Por Milton do Prado*
As sessões do Festival de Cannes começam às 8h30min da manhã e se estendem até depois da meia-noite, para dar conta dos filmes da competição principal e várias outras sessões da seleção oficial (Um Certo Olhar, Cannes Classics, Cannes Première, exibições especiais) e das paralelas (Quinzena dos Cineastas, Semana da Crítica, ACID, sessões do mercado e da imprensa etc). Como cada filme tem sempre mais de uma exibição (em geral, três ou quatro), dá para se ter uma ideia do embarras du choix, expressão francesa para traduzir a dificuldade de se escolher quando se tem muita coisa à disposição. Obter o ingresso para cada sessão, porém, não é tarefa fácil, e as sessões mais disputadas já estão esgotadas alguns minutos depois de aberta a bilheteria online, 7h da manhã.

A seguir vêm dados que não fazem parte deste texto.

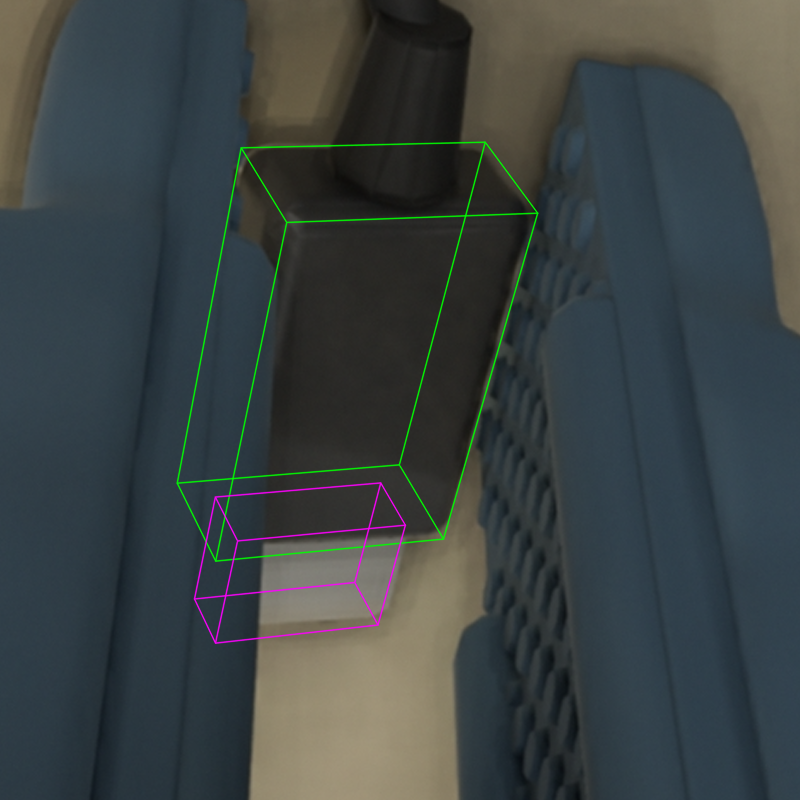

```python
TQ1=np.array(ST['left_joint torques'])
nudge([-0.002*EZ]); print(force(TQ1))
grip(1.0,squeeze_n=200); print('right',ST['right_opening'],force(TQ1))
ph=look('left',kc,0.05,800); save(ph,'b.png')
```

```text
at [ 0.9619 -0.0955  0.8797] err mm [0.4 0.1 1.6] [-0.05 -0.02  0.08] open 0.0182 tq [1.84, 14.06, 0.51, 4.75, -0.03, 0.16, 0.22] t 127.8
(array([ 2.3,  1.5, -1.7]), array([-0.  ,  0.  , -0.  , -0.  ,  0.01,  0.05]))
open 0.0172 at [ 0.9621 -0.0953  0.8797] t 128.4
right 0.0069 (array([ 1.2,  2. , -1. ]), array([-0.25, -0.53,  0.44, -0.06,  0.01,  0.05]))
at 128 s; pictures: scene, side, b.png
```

Pois uma destas sessões foi nesta quarta-feira (17). O novo filme de Pedro Almodóvar, Strange Way of Life, foi exibido às 15h em uma Sala Debussy lotada de gente molhada, já que a chuva que caiu em Cannes não perdoou as filas que já eram longas duas horas antes da sessão. O média-metragem de 30 minutos é a primeira investida do realizador espanhol no universo do western – um western queer, diga-se de passagem, mais caliente que o de Brokeback Mountain, de Ang Lee, ainda que mais comportado que o de Rocky e Hudson – Os Cowboys Gays, do gaúcho Otto Guerra.

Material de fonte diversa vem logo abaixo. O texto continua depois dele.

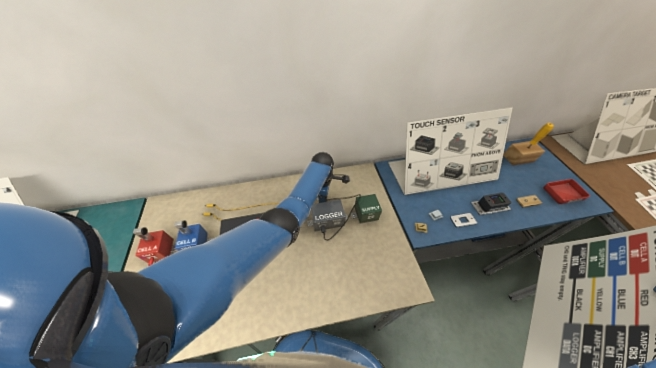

Ethan Hawke é Jake, o xerife de uma pequena cidade que reencontra Silva, vivido por Pedro Pascal, depois de 25 anos e uma noite cheia de segredos. A história narrada como uma lenda – e introduzida por uma canção em português – apresenta ainda um terceiro importante personagem que vai complicar a situação. A já conhecida competência visual de Almodóvar é desta vez ressaltada pelos figurinos Saint Laurent, mas é verdade que o espanhol pisou no freio com os atores principais, jogando mais com a sugestão do que mostrando explicitamente a paixão entre os cowboys. O final, entre o poético e o frustrante, deixa um gostinho de quero mais. No bate-papo depois da sessão, o madrilenho deixou claro que tinha ideia para um filme mais longo que, provavelmente, nunca vai existir, e por isso apostou em um projeto mais simples, garantindo assim sua incursão no gênero.

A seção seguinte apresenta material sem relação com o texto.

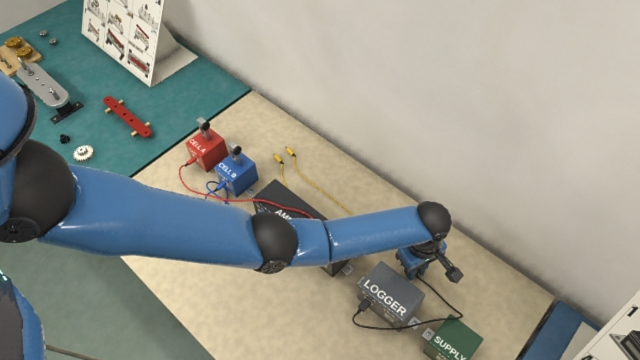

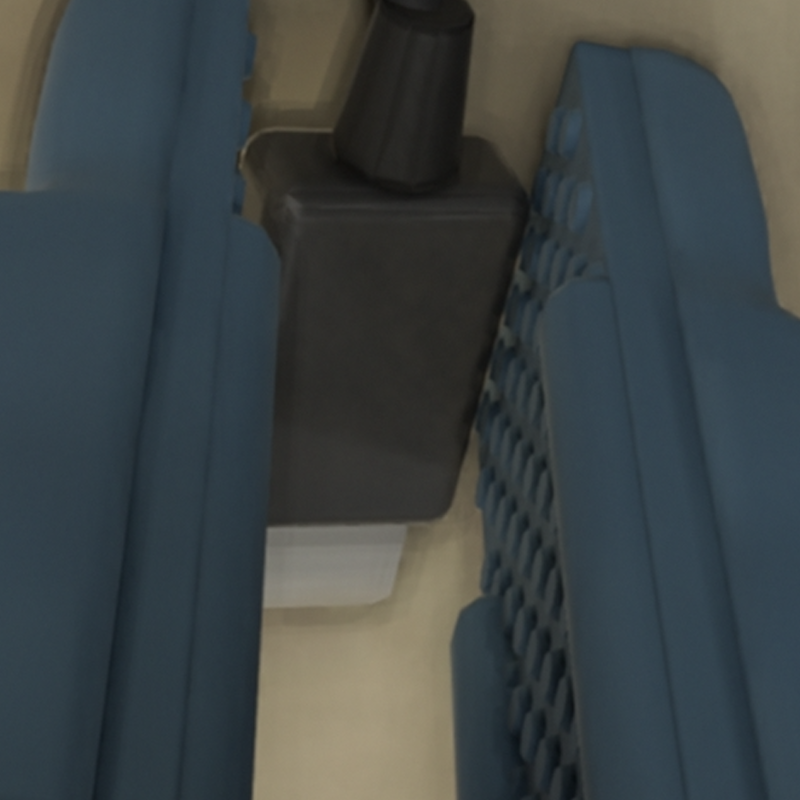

Não falta complexidade no primeiro filme dentro da competição à Palma de Ouro. Monster, de Hirokazu Kore-Eda, trabalha com um quebra-cabeça narrativo em três tempos. Mudando os pontos de vista para retratar uma série de incidentes envolvendo um adolescente com um comportamento estranho, sua mãe que o cria sozinha e um professor acusado de agredi-lo. Kore-Eda trata com delicadeza uma série de temas complexos, em um filme em que nada é o que parece ser – incluindo aí o título do filme que, para quem não conhece a filmografia intimista e humanista do realizador japonês, pode gerar falsas expectativas. A intricada narrativa, que trabalha com lacunas de uma forma muito eficiente, conduz o filme quase sempre com crescente emoção até sua belíssima cena final. Como bônus, a homenagem final a Ryuchi Sakamoto, que morreu recentemente, no seu último trabalho para o cinema.
Falando em expectativas, Le Retour, de Catherine Corsini, apresentou um resultado morno tanto para quem queria mais lenha na fogueira da polêmica que cercava o filme, quanto para quem tinha saído do primeiro filme em competição esperando algo do mesmo nível. A película de Corsini mostra a viagem de uma mãe e suas duas filhas adolescentes de volta à Córsega, onde ela viveu com o pai delas. Entre o despertar de um amor por outra e uma festa regada a drogas, a jovem mais velha irá descobrir um forte segredo de família. Le Retour traz para a tela grande uma série de discussões importantes, como a diferenças de classe e o racismo, sem, no entanto, ir fundo em nenhuma delas e algumas vezes sem disfarçar o artificialismo. Do ponto de vista formal, é mais um exemplo de um certo naturalismo calculado comum no cinema francês há algumas décadas e que já apresentou melhores resultados, inclusive no trabalho anterior da realizadora, La Fracture. Resta o trio de atrizes, que consegue trazer alguma emoção mais espontânea ao filme. Quanto à cena polêmica que teria sido improvisada sem o aviso da comissão responsável, por envolver uma menor de idade, esta ficou fora da montagem final. Na entrevista coletiva, Corsini admitiu que os tempos mudaram e que precisa ter mais cuidado quando trabalhar com cenas de intimidade. Os ânimos se acalmaram.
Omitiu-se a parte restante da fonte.